When I finally got back to Camden Lock, all the
party was disembarking. I hung around for a while until asking
one of them what they were upto. I went to a restaurant with
them and was about to sit down when I mentioned that I had no
cash. I then left feeling embarrassed, wanting to be in my bed
and generally pissed off.
As I got to Camden tube station contemplating blagging
my way back by train without a ticket, who should I bump into
in my hour of need, but the man who told me he was the spirit
of UB-40. We went to the train platform and waited for a train.
He was whistling.
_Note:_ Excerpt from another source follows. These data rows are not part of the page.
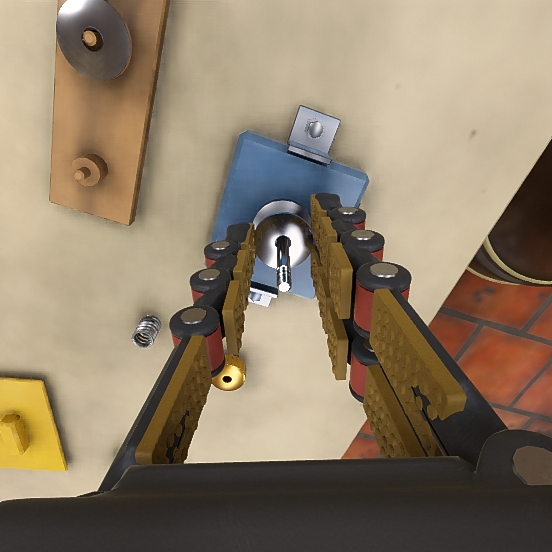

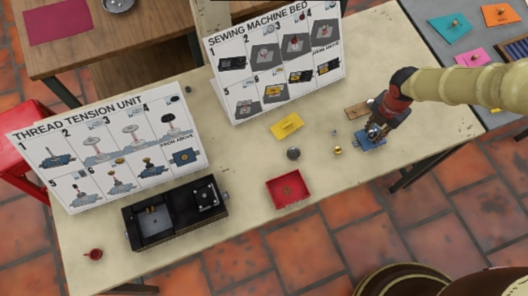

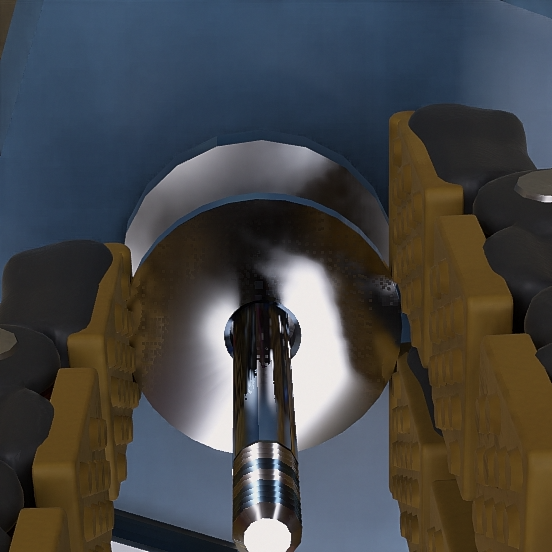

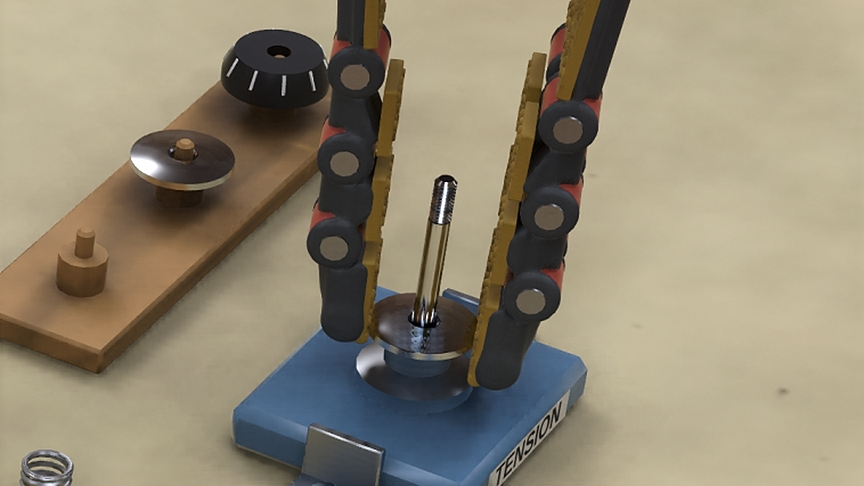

I decided I couldn’t make it back now
comfortably, even with a ticket and got on a train to somewhere
I didn’t know. We walked around for a while and then satisfaction
down on the opposite side of the street to a restaurant.
We were doing Poppers, which helped me calm down
a bit/get crazy enough to relax into the general Surrealism of
the whole day. After a while I found a slice of Pizza in a box
on the rubbish and ate it without even a 1st thought for hygiene,
let alone a 2nd. We then boarded a night bus and headed, unbeknownst
to me to Brixton. We got on without paying and once on the top
floor my new acquaintance started really pissing off some man.
I stood up and defended my friend in a mocking way to the man
and we went downstairs. My friend was now chatting loudly in
what I would term Pure Chaos and we departed. (The driver got
a bit angry too). We kept walking and homeless guys didn’t
bother me as, “dude” said “He’s with
me” kinda thing.
We arrived outside “The Fridge” nightclub,
not somewhere I knew or had ever been to before. It must have
been about 5am now. We sat down on the pavement next to some
railings. My pal got a coffee with a small shrapnel of coins
he had. He again put some whiskey in and I had a few sips. He
told me that I was a “Beacon of light” in one of
the moments he was talking lucidly. We shared another joint and
hit the poppers a little more.
There was a bouncer for the club throwing raw eggs
at passing cars; at that stage it didn’t even seem too
odd, almost normal. When the club shut and everyone was filing
out and milling around, I hung around a bus stop picking up fliers.
I heard some people talking about a Pub up the road that had
a small night club. One guy even said Osama Bin Laden was playing
nearby and I almost believed him for a while, though he was taking
the piss. I said goodbye to my friend and after checking I’d
be alright he disappeared when I wasn’t looking.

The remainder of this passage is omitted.